En lisant cela, on se dit que la majorité, dans sa volonté de faire de notre petit pays une puissance militaire (!) et devant l’impopularité de l’armée et du service militaire, aura mené une réflexion de fond. Comment redonner du sens au service ? Pourquoi les jeunes préfèrent-ils un engagement civil pourtant plus long ? On se dit, je ne sais pas, que la majorité a décidé d’enfin se saisir de la problématique de l’incapacité de l’armée à mener un quelconque projet complexe sans scandale, car cette institution ne cesse de défrayer la chronique (prix fixe des F-35, finalement pas fixe du tout ; drones ne pouvant voler sans avion pour les accompagner, non dotés de système anti-ivre et venant d’une des plus grandes entreprises israéliennes d’armement ; pistolets SIG Sauer défectueux ; système Patriot livrable non dans le délai imparti mais dans un avenir indéterminé, dont on a interrompu le paiement mais que paiera finalement l’argent payé aux F-35 – merci Trump et son administration ; pièces de chars d’assaut disparues des entrepôts de RUAG suite à des actes délictueux, etc., etc., etc.).

Non, au Parlement fédéral, l’esprit critique à propos de l’armée est aussi efficace que nos drones, pistolets ou Patriot, c’est-à-dire totalement inopérant. La majorité a jugé que ce n’est pas l’armée qui a un problème d’attractivité, mais le service civil qui est trop attractif.

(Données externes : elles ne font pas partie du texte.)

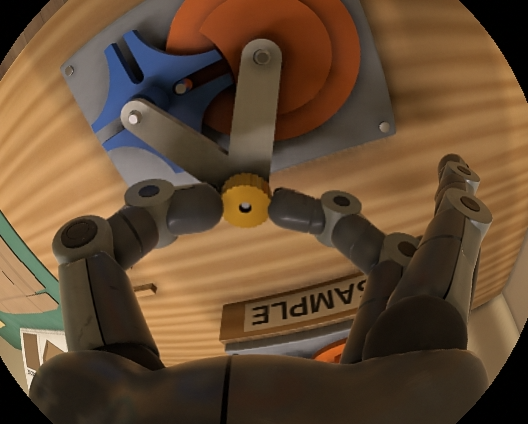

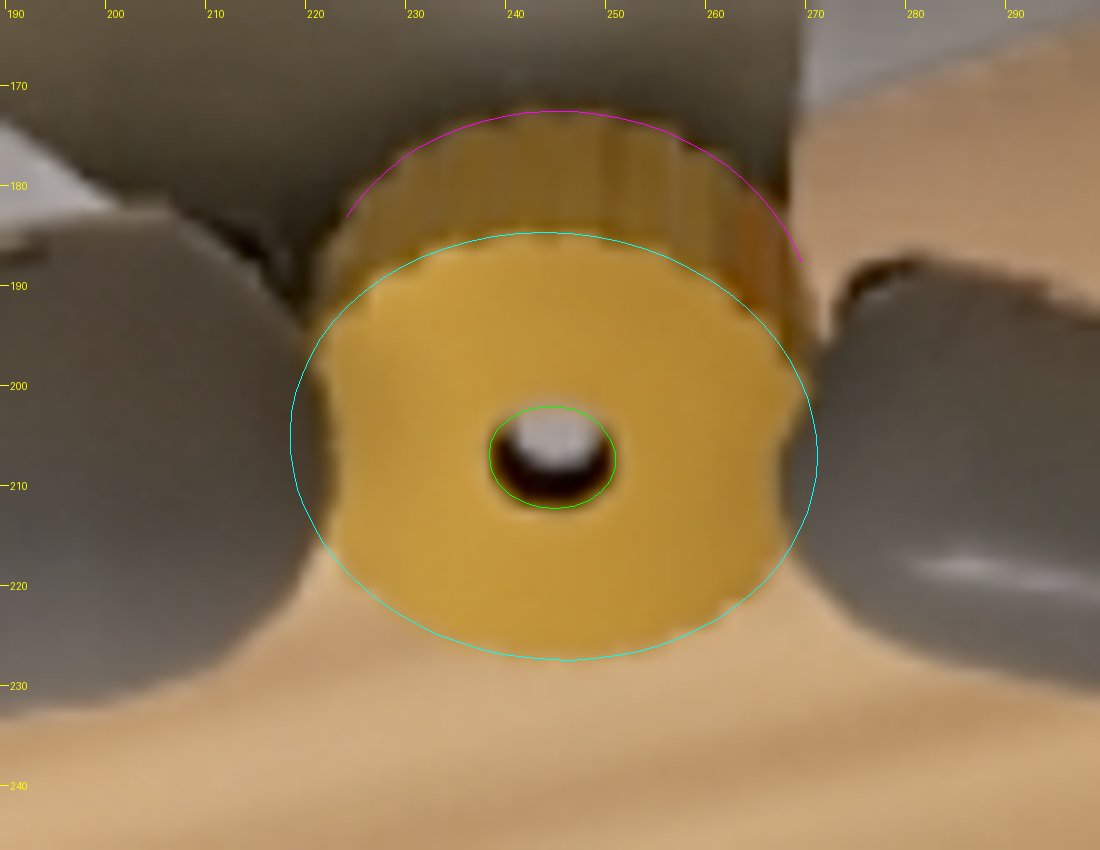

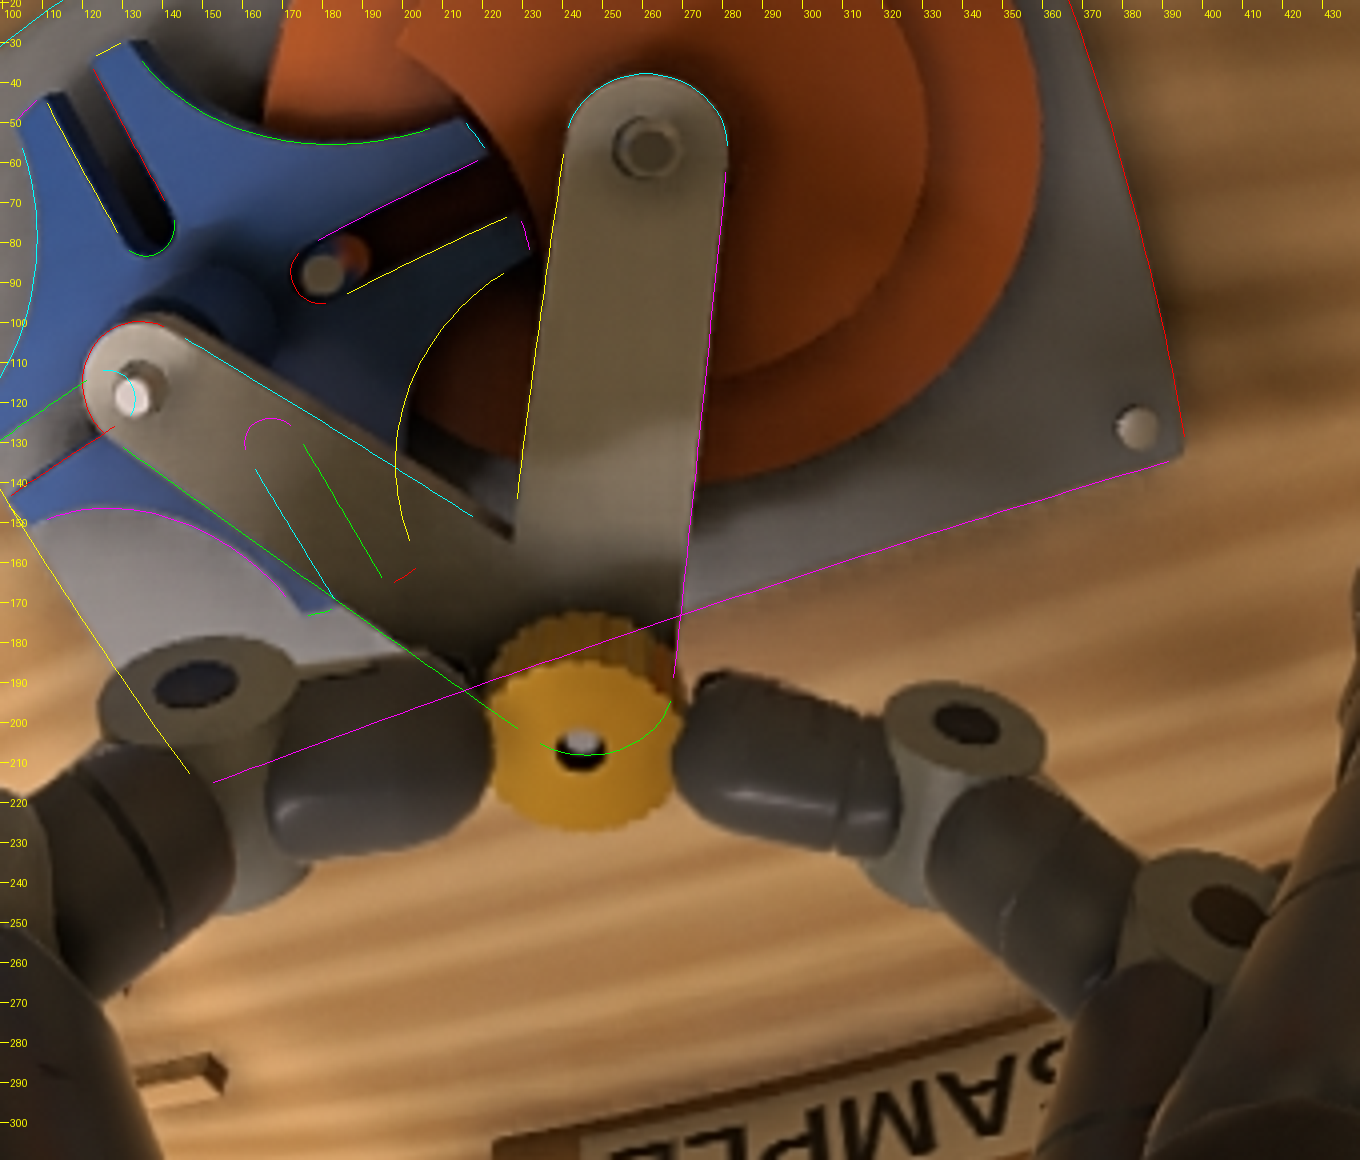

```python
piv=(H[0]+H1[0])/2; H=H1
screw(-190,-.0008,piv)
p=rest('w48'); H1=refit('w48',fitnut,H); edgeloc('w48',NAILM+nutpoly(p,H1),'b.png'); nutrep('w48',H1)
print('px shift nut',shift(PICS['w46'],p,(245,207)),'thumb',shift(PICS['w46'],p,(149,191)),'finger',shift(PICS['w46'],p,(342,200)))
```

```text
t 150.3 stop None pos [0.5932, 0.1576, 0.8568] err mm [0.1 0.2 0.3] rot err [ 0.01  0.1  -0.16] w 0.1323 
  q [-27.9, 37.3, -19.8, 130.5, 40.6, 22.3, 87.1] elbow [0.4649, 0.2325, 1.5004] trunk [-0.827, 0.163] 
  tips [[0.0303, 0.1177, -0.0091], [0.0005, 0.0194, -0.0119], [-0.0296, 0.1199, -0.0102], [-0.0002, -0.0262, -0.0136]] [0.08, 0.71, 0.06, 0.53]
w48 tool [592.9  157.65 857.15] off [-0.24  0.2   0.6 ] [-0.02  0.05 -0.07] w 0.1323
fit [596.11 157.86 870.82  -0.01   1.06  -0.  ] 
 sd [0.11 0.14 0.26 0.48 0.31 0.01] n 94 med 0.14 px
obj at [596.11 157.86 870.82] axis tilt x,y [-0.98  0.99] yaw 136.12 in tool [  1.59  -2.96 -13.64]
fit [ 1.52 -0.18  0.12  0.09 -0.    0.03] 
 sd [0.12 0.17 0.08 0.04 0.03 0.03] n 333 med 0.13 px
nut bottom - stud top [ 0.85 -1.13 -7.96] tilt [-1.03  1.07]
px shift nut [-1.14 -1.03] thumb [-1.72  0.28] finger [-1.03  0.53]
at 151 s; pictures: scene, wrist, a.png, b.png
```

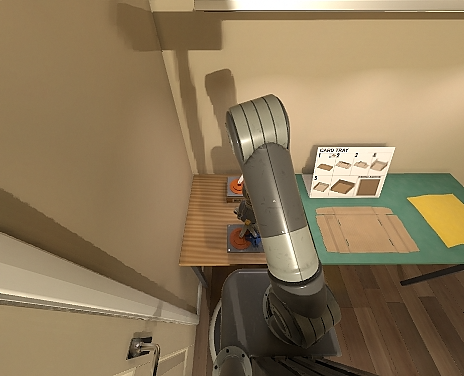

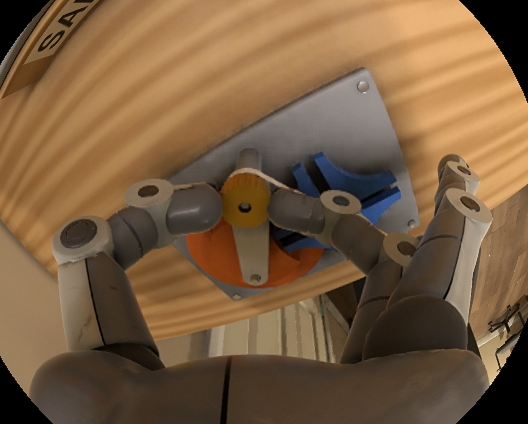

Plutôt que de corriger les très nombreux problèmes rendant le service militaire peu intéressant, elle s’attaque au service civil : service d’au moins 150 jours, peu importe si la personne a déjà effectué une grande partie de son service militaire obligatoire ; accès compliqué pour les sous-officiers et les officiers ; interdiction des engagements nécessitant des études en médecine ; planification de l’exécution beaucoup plus compliquée. La recette choc : détruire l’attractivité du service civil en imaginant que le blason de la grande muette en sera par miracle redoré.

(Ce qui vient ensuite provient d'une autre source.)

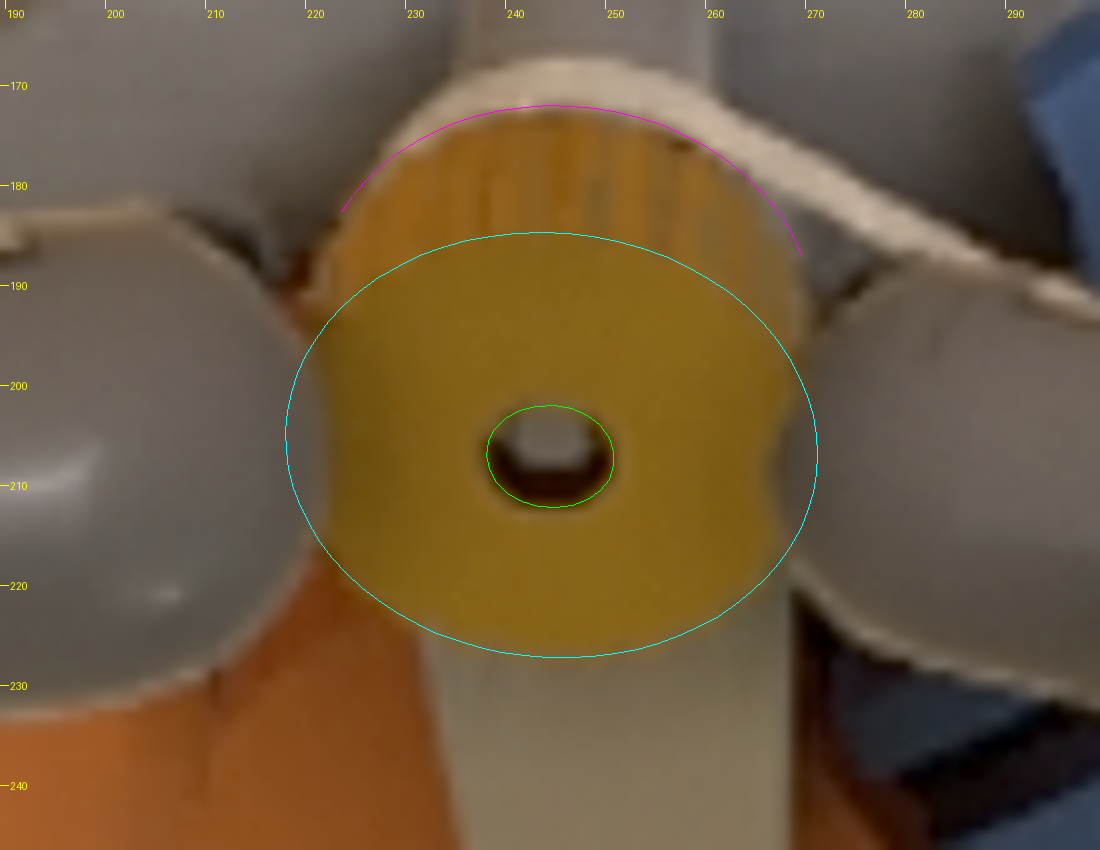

Oui, à me lire, on sent une certaine ironie tant la démarche politique de la majorité paraît aller à l’envers du bon sens. Mais ce sont les jeunes du pays, astreints à servir, qui en feront les frais. Et les institutions bénéficiant aujourd’hui de l’appui fondamental des civilistes qui se trouveront dans une situation délicate avec, évidemment, comme principales victimes de ce projet les bénéficiaires des prestations.

Trêve de plaisanterie : n’affaiblissons pas une institution qui fonctionne bien pour un fantasme militariste que n’exaucera de toute façon pas cette réforme. L’armée a besoin de plus de compétence, d’inclusion, de formation, de sérieux pour retrouver son attractivité. Pourrir la vie de celles et ceux qui veulent exercer l’obligation de servir au service civil n’y changera rien. Votons donc un grand non à cette réforme ratée.